Шелест срубленных деревьев | страница 88
– Хитрый вопрос, – усмехнулся Шмуле. – Это, Шлейме, не от тебя зависит.
– А от кого?
– От тех, в чьих ты руках… Что тебе пришпилят, тем ты – хочешь не хочешь – и будешь. Ясно?
– Нет.
– Никто, пойми, не потерпит такого идиотского положения, когда с правой стороны – комитет госбезопасности, который, сам знаешь, чем занимается, а с левой – площадь, которая называется, как и бллежащая тюрьма, Лукишкской. Другое дело, если на табличке значится «Площадь Ленина». Звучно, благородно, и никаких тебе намеков и двусмысленностей. Докумекал?
– А может, твой комитет в другое место…
– Понял. Можешь не продолжать! – перебил его свояк. – Я тебе все сказал, а ты поступай как знаешь.
Чтобы потрафить свояку, который по вечерам, как двадцать с лишним лет тому назад в довоенной Йонаве, принялся заново, с каким-то радостным прилежанием учиться шить брюки, отец в разговорах о бллежащей площади отсекал оба ее имени – и старое, и новое – и даже маму приучил на вопрос «Где ваш благоверный?» отвечать: «Пошел на площадь на свидание к Сераковскому и Калиновскому».
Отец и сам не мог уразуметь, откуда у него после войны взялась эта неодолимая тяга ко всему, что было в недалеком прошлом, с которым он свыкся и в котором ему не хотелось ничего менять – ни родительский дом, ни сонную, томную Йонаву, ни реку Вилию, в чистых водах которой, как прибрежные ракиты, отражались лик Господа Бога и невесомые крылья Его ангелов, ни названия улиц, ни скупые надписи на потрескавшихся от времени надгробных камнях. Может, эту тягу он перенял от своего первого работодателя – пана Юзефа Глембоцкого, который, пока был жив, с неистовой предвзятостью относился ко всем нововведениям и с неменной последовательностью бегал употреблять резавшие его патриотический слух и сердце новые названия, новые указы и циркуляры, распоряжения и постановления.
– Советская… Коммунаров… Красной Армии… Дзержинского… Капсукаса… Комсомольская… Я в Вильне таких улиц не знаю… Я никогда по ним не ходил и ходить не буду… Я хожу по Стефановской… по Завальной… по Калварийской… – частенько говорил он отцу, когда расфранченный, надушенный, с бабочкой-летуньей на шее, с нафабренными усами приходил к нам в дом на субботний обед.

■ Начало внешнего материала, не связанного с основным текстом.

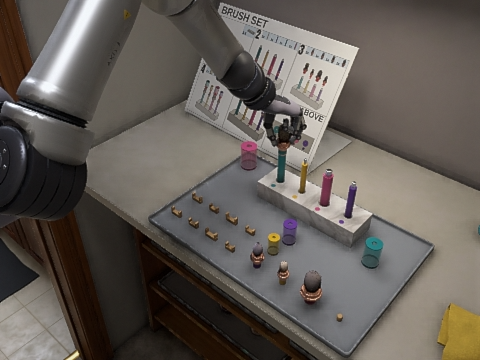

После трапезы, во время которой пан Юзеф, как истый шляхтич, осыпал пани Хену похвалами и комплиментами, он отправлялся с паном Кановичем, как он выражался, «на моцион», на ту самую площадь, где когда-то граф Муравьев-вешатель намыленной веревкой пытался задушить не только двух мятежников, но и на все времена польский гонор и польское достоинство.